The Dialectics of Orientalism in Early Modern Europe, October 7-8, 2011 (organized by Javier Irigoyen-García and Marcus Keller)
This conference gathered an international group of specialists who engage in a broad trans-disciplinary debate about the integral role Orientalism plays in the complex process of early modern national and European self-fashionings.
Geographies of Risk, September 23-24, 2010 (organized by Ericka Beckman, L. Elena Delgado, Javier Irigoyen-García, Mariselle Meléndez, Emanuel Rota and Eleonora Stoppino)
An interdisciplinary conference dedicated to examining the manifold ways in which the Humanities engage with the notion of risk. The conference invites reflection on the systems of knowledge that have emerged to assess, distribute, and manage risk in different geographical, cultural and historical contexts.
Recalcitrant Modernities: Spain, Difference, and the Construction of European Modernism, September 26-27, 2003 (organized by Oscar Vázquez, Jordana Mendelson and L. Elena Delgado)

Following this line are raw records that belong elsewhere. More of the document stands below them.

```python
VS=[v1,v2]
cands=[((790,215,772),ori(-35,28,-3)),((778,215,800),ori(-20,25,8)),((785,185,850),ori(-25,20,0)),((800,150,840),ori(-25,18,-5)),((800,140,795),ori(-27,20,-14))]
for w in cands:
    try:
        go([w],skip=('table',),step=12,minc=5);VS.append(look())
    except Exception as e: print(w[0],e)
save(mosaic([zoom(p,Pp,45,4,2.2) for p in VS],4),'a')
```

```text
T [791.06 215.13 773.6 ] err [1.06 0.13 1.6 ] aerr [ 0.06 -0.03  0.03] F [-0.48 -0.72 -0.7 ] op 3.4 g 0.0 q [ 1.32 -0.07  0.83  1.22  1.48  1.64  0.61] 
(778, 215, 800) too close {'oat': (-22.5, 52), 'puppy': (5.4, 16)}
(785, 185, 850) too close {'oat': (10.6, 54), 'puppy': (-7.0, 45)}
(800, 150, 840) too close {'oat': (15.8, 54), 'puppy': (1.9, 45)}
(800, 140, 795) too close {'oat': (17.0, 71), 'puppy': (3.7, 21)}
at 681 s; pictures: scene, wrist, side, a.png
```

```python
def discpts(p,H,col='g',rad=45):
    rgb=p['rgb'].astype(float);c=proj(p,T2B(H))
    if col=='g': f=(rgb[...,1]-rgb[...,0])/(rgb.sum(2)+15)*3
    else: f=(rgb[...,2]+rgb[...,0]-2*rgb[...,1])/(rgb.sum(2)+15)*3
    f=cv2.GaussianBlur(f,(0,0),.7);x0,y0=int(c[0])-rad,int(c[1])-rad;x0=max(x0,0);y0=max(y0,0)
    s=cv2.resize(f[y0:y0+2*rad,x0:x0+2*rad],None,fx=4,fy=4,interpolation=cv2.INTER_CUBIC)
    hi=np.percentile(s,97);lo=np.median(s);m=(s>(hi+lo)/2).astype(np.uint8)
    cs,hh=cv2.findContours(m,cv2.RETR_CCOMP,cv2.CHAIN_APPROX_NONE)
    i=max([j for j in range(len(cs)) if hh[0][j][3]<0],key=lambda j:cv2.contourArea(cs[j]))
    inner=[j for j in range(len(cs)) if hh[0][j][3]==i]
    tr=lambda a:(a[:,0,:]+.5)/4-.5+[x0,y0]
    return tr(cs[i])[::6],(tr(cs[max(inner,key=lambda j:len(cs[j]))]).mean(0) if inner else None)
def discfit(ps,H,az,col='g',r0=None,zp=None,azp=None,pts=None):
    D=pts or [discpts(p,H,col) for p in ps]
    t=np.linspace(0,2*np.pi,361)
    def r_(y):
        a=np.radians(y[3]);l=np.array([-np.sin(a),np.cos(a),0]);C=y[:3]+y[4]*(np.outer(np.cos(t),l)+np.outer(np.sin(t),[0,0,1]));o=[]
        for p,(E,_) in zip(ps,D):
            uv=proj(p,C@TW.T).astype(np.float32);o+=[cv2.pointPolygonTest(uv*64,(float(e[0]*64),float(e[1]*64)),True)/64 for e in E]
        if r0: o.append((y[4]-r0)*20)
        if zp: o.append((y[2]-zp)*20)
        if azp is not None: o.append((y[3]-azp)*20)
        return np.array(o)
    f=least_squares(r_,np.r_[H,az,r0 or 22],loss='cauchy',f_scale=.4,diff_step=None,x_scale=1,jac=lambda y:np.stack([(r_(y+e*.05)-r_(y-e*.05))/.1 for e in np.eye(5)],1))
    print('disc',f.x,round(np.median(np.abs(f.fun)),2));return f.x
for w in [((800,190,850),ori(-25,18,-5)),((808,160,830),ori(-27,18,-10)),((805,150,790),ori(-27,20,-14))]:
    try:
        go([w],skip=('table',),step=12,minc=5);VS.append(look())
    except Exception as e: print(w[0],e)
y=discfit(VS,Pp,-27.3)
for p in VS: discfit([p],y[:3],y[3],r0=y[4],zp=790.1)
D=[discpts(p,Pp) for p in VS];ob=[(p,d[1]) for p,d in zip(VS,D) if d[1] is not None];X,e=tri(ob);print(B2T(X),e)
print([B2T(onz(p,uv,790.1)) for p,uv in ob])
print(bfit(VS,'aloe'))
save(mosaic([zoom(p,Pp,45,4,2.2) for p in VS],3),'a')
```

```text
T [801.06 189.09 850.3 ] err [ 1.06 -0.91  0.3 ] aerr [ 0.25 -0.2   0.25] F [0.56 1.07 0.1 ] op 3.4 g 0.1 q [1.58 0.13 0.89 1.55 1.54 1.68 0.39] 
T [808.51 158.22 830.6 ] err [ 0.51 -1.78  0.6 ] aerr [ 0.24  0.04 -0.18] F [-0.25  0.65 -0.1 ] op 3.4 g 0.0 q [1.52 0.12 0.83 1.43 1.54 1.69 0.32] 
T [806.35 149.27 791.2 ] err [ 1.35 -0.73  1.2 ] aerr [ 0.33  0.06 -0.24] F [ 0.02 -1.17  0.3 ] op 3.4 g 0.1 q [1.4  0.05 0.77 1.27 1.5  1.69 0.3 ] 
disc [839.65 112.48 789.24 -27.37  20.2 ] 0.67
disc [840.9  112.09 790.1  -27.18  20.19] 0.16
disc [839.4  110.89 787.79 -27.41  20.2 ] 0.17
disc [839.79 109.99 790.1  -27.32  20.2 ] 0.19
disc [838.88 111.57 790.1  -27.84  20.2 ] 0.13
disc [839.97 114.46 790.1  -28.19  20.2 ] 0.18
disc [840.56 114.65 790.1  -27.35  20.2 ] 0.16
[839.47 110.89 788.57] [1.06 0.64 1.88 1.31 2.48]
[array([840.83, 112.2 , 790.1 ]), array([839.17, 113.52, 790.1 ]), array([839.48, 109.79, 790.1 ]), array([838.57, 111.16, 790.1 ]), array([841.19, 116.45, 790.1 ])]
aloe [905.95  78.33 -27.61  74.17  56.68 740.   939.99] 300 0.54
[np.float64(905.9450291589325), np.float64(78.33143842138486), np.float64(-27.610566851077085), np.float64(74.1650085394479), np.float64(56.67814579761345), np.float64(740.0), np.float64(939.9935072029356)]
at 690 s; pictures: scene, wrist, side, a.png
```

This conference explores the ways that modernity was implanted in Spain, a nation traditionally represented as essentially different from the rest of Western Europe. Moreover, Spain's cultural difference (often linked historically to ethnic and/or religious factors) has been characterized as one resistant to, or intrinsically incompatible with, modernity. Thus, important questions arise from the study of Spain's case in regard to the ways that modernity has been defined and analyzed.